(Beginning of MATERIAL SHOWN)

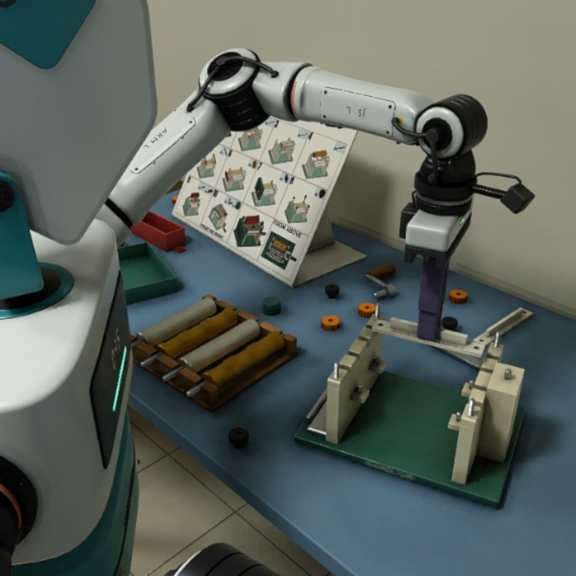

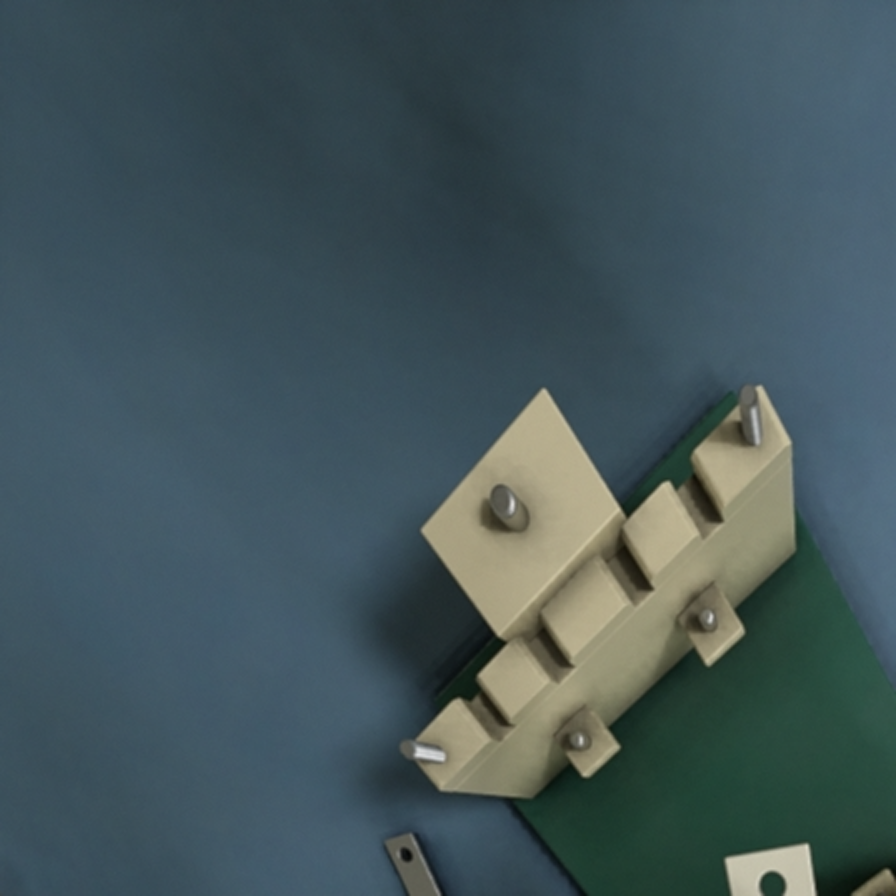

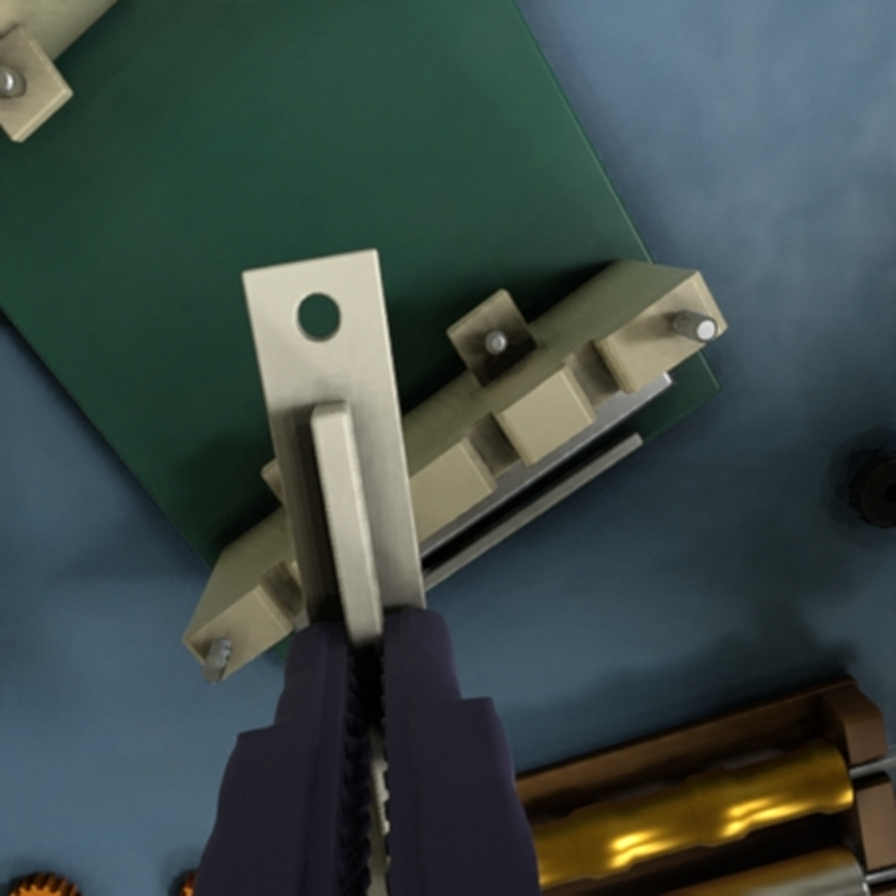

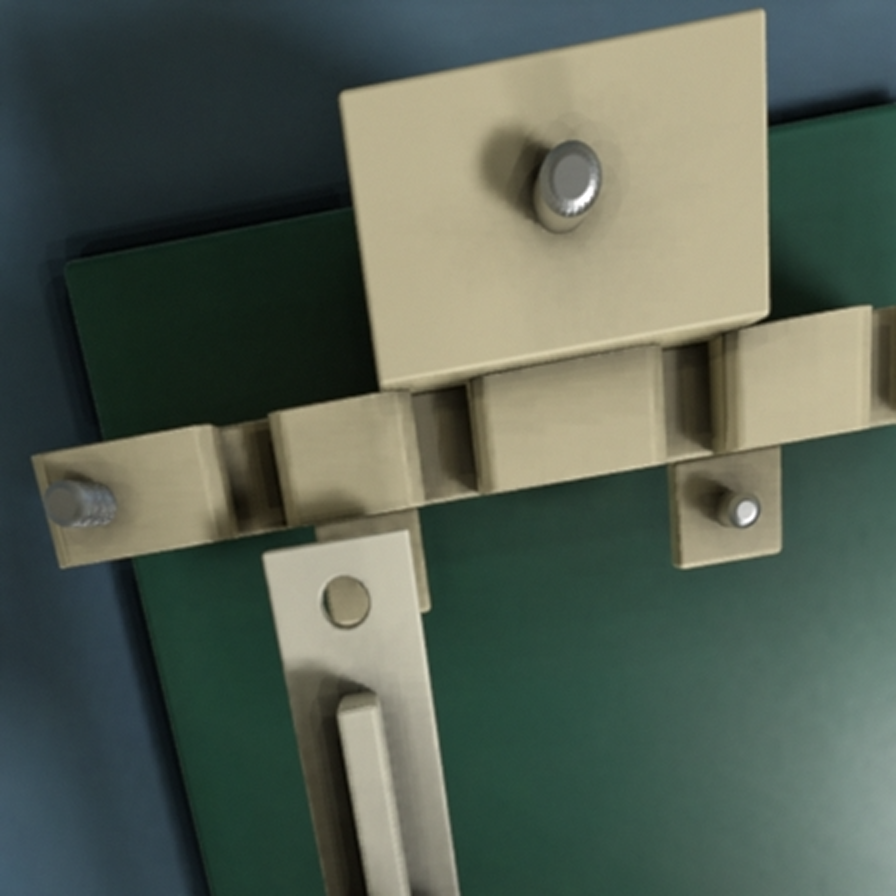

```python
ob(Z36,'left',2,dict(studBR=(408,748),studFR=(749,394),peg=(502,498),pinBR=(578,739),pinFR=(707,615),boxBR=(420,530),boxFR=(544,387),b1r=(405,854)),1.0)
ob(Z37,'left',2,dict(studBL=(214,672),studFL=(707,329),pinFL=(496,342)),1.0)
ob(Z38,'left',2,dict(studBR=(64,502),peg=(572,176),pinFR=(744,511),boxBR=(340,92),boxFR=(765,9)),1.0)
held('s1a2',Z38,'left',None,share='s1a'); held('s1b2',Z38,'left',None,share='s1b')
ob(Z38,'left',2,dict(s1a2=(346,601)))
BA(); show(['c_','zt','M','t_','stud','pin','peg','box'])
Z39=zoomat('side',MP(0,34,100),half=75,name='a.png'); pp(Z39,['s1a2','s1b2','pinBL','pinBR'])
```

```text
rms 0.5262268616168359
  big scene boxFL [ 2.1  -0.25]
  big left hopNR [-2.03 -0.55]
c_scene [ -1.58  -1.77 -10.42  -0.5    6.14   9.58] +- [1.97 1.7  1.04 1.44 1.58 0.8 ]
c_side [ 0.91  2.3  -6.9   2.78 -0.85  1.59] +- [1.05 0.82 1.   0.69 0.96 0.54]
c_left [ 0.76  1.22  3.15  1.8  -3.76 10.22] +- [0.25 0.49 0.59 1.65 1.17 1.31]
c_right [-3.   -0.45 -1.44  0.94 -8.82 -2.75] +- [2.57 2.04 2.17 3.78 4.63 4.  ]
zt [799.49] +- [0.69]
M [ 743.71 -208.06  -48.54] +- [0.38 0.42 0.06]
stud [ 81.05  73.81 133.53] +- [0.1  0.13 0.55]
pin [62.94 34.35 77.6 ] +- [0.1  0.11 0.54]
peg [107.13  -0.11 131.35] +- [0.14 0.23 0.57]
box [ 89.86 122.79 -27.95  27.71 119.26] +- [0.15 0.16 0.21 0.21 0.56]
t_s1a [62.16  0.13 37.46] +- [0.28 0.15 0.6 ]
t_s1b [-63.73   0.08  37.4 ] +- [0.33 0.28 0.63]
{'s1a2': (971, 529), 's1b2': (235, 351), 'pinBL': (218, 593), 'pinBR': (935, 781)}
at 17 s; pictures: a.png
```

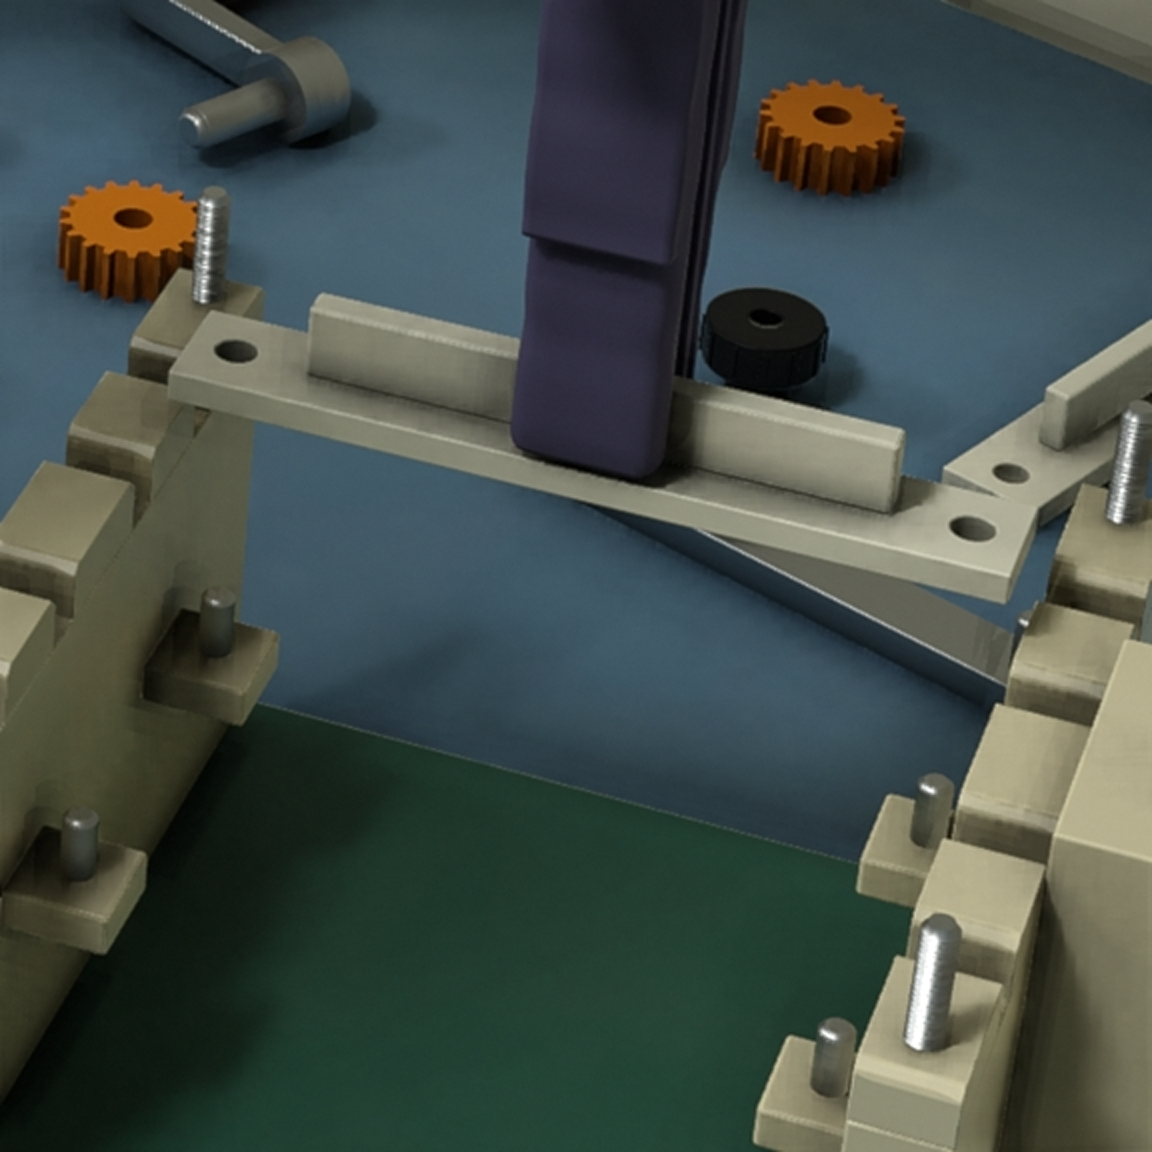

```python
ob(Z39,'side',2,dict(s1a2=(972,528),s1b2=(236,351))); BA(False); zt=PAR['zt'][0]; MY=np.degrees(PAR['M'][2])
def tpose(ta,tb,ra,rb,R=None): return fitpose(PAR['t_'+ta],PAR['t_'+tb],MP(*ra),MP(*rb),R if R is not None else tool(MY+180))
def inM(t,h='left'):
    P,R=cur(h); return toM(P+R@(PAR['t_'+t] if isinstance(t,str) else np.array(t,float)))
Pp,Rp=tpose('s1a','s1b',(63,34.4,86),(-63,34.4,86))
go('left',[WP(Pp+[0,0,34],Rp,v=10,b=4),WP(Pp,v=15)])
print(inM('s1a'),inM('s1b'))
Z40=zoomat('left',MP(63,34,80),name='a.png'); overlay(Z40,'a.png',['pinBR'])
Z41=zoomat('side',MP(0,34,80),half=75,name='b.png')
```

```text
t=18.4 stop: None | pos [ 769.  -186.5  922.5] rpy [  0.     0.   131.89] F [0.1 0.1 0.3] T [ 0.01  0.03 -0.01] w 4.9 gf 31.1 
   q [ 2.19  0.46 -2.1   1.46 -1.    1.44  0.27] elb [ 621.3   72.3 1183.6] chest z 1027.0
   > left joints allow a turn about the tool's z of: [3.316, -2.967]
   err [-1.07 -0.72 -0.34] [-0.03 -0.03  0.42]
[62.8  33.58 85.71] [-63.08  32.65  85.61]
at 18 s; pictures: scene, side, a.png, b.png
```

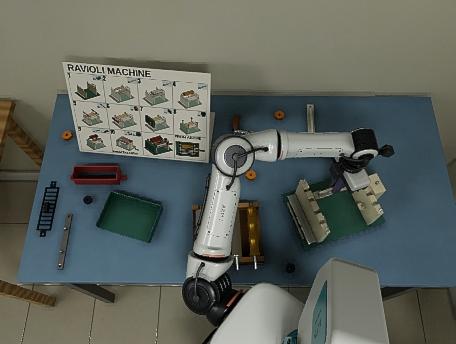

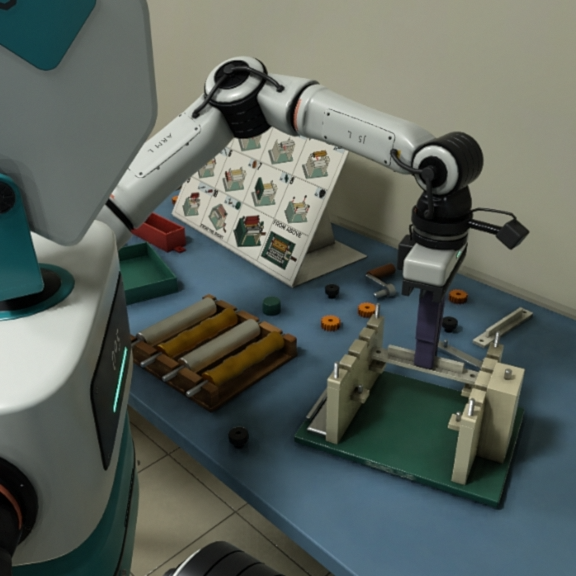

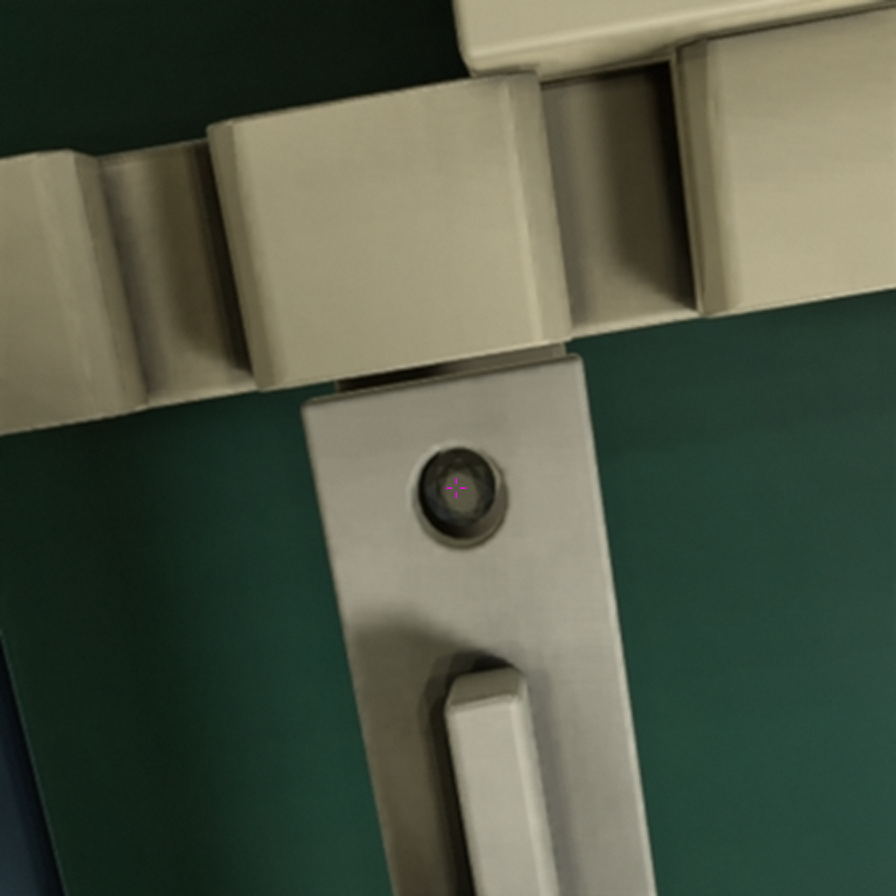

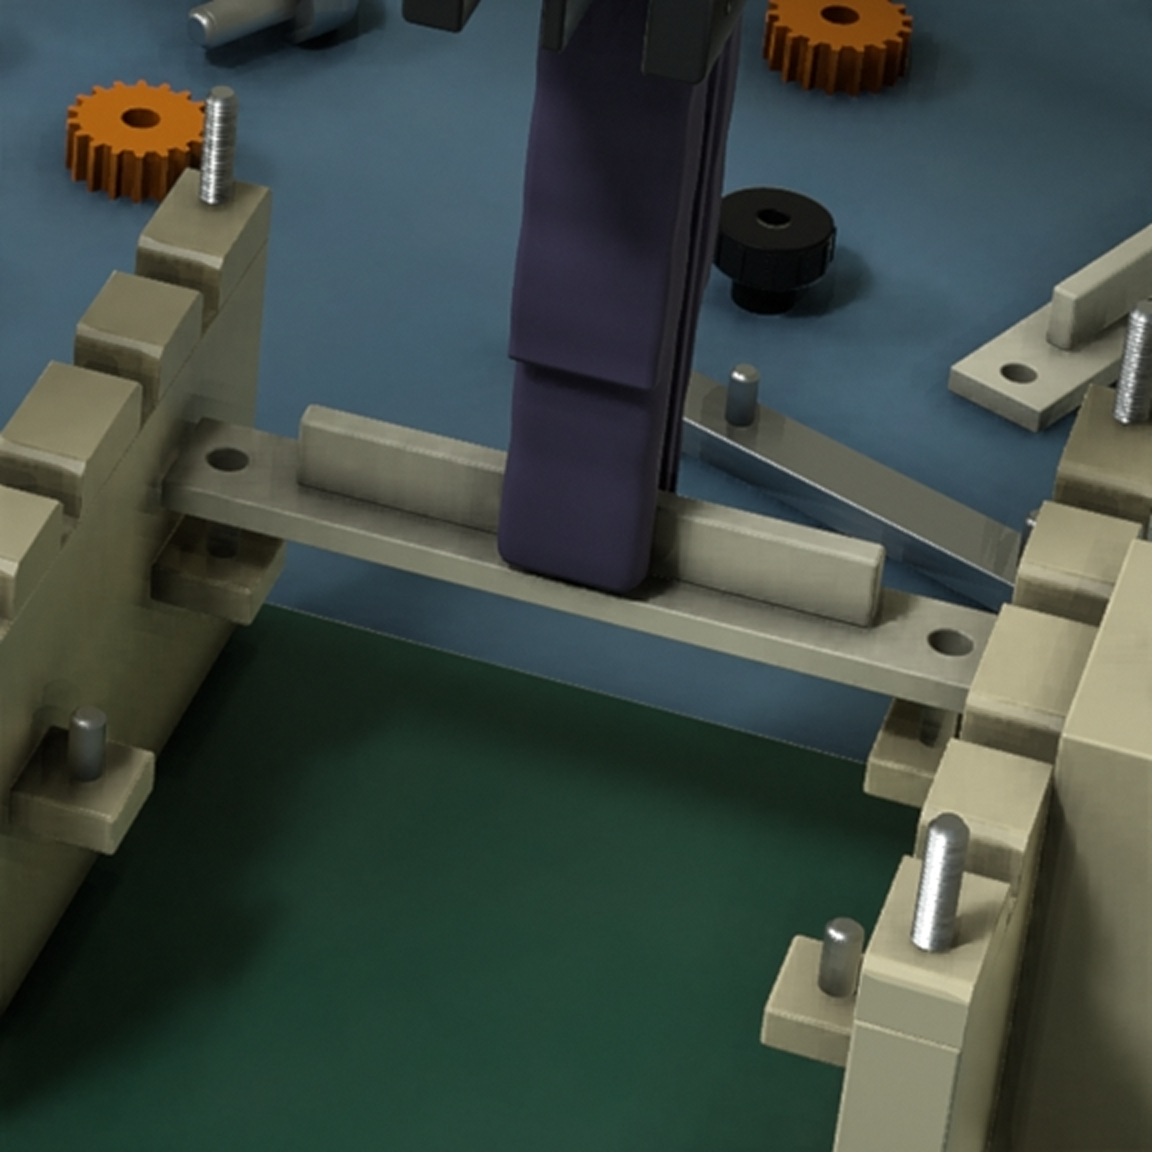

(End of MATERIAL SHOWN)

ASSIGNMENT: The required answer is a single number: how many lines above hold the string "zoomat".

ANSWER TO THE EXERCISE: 3